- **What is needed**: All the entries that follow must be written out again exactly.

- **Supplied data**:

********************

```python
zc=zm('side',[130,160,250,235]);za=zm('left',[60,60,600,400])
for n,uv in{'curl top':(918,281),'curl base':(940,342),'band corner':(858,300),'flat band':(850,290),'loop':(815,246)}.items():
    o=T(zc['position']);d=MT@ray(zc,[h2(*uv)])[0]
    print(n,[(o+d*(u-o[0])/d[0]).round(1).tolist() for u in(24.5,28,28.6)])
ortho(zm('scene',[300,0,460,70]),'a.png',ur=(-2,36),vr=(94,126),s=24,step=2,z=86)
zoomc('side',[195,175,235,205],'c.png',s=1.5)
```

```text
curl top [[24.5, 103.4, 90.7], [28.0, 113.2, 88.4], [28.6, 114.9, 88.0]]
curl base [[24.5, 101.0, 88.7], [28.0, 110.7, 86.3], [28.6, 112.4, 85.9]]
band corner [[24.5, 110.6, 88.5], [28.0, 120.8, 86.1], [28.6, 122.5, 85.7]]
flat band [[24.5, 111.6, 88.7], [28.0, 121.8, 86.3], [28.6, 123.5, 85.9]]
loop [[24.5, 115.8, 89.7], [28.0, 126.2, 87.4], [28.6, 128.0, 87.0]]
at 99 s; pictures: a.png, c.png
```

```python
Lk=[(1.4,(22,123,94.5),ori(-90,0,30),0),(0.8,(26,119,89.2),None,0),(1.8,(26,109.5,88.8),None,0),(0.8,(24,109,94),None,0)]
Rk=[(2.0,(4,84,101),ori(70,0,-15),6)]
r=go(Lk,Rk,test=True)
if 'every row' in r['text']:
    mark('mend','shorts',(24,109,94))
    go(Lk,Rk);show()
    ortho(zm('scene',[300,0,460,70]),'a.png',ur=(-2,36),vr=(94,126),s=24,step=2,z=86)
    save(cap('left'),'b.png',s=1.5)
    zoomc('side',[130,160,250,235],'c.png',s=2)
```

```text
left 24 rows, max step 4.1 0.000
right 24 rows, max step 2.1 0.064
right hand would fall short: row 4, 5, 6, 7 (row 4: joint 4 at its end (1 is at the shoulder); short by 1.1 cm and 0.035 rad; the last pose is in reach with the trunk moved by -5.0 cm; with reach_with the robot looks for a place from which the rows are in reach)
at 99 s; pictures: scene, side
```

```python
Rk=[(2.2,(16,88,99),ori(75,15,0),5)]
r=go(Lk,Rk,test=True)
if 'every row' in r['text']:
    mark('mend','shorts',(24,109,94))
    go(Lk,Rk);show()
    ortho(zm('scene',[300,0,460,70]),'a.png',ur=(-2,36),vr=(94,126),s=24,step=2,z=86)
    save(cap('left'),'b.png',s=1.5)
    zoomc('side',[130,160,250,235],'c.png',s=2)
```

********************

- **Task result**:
```python
zc=zm('side',[130,160,250,235]);za=zm('left',[60,60,600,400])
for n,uv in{'curl top':(918,281),'curl base':(940,342),'band corner':(858,300),'flat band':(850,290),'loop':(815,246)}.items():
    o=T(zc['position']);d=MT@ray(zc,[h2(*uv)])[0]
    print(n,[(o+d*(u-o[0])/d[0]).round(1).tolist() for u in(24.5,28,28.6)])
ortho(zm('scene',[300,0,460,70]),'a.png',ur=(-2,36),vr=(94,126),s=24,step=2,z=86)
zoomc('side',[195,175,235,205],'c.png',s=1.5)
```

```text
curl top [[24.5, 103.4, 90.7], [28.0, 113.2, 88.4], [28.6, 114.9, 88.0]]
curl base [[24.5, 101.0, 88.7], [28.0, 110.7, 86.3], [28.6, 112.4, 85.9]]
band corner [[24.5, 110.6, 88.5], [28.0, 120.8, 86.1], [28.6, 122.5, 85.7]]
flat band [[24.5, 111.6, 88.7], [28.0, 121.8, 86.3], [28.6, 123.5, 85.9]]
loop [[24.5, 115.8, 89.7], [28.0, 126.2, 87.4], [28.6, 128.0, 87.0]]
at 99 s; pictures: a.png, c.png
```

```python
Lk=[(1.4,(22,123,94.5),ori(-90,0,30),0),(0.8,(26,119,89.2),None,0),(1.8,(26,109.5,88.8),None,0),(0.8,(24,109,94),None,0)]
Rk=[(2.0,(4,84,101),ori(70,0,-15),6)]
r=go(Lk,Rk,test=True)
if 'every row' in r['text']:
    mark('mend','shorts',(24,109,94))
    go(Lk,Rk);show()
    ortho(zm('scene',[300,0,460,70]),'a.png',ur=(-2,36),vr=(94,126),s=24,step=2,z=86)
    save(cap('left'),'b.png',s=1.5)
    zoomc('side',[130,160,250,235],'c.png',s=2)
```

```text
left 24 rows, max step 4.1 0.000
right 24 rows, max step 2.1 0.064
right hand would fall short: row 4, 5, 6, 7 (row 4: joint 4 at its end (1 is at the shoulder); short by 1.1 cm and 0.035 rad; the last pose is in reach with the trunk moved by -5.0 cm; with reach_with the robot looks for a place from which the rows are in reach)
at 99 s; pictures: scene, side
```

```python
Rk=[(2.2,(16,88,99),ori(75,15,0),5)]
r=go(Lk,Rk,test=True)
if 'every row' in r['text']:
    mark('mend','shorts',(24,109,94))
    go(Lk,Rk);show()
    ortho(zm('scene',[300,0,460,70]),'a.png',ur=(-2,36),vr=(94,126),s=24,step=2,z=86)
    save(cap('left'),'b.png',s=1.5)
    zoomc('side',[130,160,250,235],'c.png',s=2)
```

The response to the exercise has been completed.